“Wo Wo, Wo Be Unto Them”

Brant Gardner

From verse 15 - 29 Nephi presents a series of prophetic woe-proclamations, literarily paralleling the woe-proclamations in Isaiah 5:8-23,25. (Cloward, Robert A. “Isaiah 29 and the Book of Mormon.” In: Isaiah in the Book of Mormon. FARMS 1998, p. 214). While not following the Isaiah text as he does in other cases, Nephi nevertheless builds on the concept of the woe-statements, and in this particular verse restates a theme from Isaiah’s pronouncements:

Isa. 5:20-21

20 ¶ Woe unto them that call evil good, and good evil; that put darkness for light, and light for darkness; that put bitter for sweet, and sweet for bitter!

21 Woe unto them that are wise in their own eyes, and prudent in their own sight!

Isaiah was condemning the worldly wise, and Nephi takes that condemnation to his “learned, and the rich.” When Nephi suggests that the learned and the rich are “puffed up in the pride of their hearts” he has the same understanding as Isaiah’s “wise in their own eyes, and prudent in their own sight.”

In this first woe-proclamation, Nephi’s target is the learned and the rich. Nephi’s confluence of those two categories mark this as an ancient text. A modern understanding would clearly show the separability of the learned and the rich (as most university professors will freely attest). The conflation of rich and learned comes from a time in which only the rich could become the learned, when the access to education was controlled through the accumulation of wealth. The historically recent emphasis on universal education has diluted the power of this connection, though it is still apparent in some cases today. For Nephi, however, they were unquestionably equivalent.

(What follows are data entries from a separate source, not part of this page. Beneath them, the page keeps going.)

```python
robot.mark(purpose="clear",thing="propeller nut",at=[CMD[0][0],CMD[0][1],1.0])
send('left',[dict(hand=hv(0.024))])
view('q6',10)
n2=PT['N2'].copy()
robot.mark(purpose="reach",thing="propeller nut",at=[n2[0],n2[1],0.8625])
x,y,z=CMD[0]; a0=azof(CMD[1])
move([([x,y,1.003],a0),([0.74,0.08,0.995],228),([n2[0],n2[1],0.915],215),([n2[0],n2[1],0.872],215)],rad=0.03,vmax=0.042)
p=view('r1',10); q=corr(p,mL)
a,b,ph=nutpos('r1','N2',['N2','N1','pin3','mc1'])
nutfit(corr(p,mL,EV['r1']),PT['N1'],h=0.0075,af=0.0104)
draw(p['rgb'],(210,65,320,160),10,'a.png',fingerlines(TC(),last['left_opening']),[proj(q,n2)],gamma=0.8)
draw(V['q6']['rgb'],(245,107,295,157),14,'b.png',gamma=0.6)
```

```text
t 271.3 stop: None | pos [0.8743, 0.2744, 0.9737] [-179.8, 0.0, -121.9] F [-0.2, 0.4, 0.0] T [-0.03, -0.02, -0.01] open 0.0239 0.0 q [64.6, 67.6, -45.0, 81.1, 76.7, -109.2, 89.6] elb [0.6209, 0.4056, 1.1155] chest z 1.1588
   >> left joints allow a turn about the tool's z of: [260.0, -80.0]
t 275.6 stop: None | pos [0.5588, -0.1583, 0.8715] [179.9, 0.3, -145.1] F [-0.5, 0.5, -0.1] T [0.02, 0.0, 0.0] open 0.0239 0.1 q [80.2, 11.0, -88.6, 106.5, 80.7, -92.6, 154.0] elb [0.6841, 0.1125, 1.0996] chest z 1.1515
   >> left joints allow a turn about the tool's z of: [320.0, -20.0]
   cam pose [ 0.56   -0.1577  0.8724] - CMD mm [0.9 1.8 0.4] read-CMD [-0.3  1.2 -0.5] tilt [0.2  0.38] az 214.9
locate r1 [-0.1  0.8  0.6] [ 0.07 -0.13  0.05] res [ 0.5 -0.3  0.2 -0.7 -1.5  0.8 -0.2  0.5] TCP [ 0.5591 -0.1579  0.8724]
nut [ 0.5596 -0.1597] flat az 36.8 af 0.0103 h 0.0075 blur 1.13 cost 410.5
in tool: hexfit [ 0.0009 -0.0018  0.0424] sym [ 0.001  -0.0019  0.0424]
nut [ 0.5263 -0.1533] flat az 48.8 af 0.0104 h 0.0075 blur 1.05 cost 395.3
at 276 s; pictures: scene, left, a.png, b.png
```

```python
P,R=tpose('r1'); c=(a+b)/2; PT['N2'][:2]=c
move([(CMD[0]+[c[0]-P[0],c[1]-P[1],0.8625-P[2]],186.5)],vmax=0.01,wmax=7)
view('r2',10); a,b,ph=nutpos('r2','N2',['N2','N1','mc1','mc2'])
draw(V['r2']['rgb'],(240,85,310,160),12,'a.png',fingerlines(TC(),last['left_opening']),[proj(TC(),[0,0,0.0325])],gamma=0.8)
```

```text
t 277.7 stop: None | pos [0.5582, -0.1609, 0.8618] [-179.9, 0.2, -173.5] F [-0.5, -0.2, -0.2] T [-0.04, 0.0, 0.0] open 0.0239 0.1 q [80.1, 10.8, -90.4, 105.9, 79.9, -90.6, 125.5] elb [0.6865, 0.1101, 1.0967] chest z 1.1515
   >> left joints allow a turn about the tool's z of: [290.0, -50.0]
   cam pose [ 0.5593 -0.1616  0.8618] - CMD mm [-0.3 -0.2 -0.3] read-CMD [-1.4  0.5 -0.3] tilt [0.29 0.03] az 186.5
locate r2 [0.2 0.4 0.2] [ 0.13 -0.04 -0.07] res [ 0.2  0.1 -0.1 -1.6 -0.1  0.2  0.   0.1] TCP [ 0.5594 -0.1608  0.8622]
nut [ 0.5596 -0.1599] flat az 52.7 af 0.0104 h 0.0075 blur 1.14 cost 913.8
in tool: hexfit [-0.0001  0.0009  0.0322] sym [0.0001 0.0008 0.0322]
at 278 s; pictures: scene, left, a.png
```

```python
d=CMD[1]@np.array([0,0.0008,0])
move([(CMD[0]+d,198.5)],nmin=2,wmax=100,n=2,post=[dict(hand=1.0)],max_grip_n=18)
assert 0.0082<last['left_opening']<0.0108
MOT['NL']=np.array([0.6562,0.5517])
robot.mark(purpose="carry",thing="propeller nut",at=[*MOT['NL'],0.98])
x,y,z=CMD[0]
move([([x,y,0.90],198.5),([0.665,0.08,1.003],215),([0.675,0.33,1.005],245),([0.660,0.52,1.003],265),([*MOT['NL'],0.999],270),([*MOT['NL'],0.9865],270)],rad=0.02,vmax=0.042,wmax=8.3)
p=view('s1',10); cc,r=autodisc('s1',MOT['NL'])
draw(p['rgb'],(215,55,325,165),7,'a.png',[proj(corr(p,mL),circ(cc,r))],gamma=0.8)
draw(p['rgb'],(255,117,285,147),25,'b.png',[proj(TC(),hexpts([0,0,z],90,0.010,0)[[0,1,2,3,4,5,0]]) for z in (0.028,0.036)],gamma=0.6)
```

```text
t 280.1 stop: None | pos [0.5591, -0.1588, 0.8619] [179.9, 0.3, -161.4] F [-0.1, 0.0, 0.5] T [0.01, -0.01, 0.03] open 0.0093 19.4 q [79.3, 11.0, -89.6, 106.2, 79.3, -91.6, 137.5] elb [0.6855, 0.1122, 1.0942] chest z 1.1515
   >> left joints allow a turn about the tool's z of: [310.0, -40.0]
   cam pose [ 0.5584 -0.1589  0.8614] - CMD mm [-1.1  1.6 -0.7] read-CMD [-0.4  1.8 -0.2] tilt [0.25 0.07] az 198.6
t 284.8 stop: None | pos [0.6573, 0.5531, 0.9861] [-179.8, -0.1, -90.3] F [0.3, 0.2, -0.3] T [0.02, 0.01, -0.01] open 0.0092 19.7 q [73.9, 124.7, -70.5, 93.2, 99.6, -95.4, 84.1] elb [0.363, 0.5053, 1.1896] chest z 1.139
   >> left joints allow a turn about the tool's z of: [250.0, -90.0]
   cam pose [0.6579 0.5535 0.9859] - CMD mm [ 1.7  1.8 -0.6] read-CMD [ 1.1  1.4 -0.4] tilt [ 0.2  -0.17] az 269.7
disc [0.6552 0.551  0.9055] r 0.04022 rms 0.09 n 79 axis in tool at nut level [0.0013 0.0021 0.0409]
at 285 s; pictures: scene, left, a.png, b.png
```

It is easy to see how the rich, learned, and powerful could command the dissemination of religious knowledge such that they could teach their own doctrines rather than the doctrines of God. What does not make sense in the context of a modern set of linguistic connotations is that the learned and rich should also “commit whoredoms.”

Of course it is possible, and historically accurate, that many of the rich and powerful did commit whoredoms. However, Nephi appears to apply this concept to the entire category, suggesting that for Nephi he is speaking less of a moral transgression than a spiritual one. The “whoredom” of the rich and powerful is their congress with the learning of men - not their congress with the flesh of women.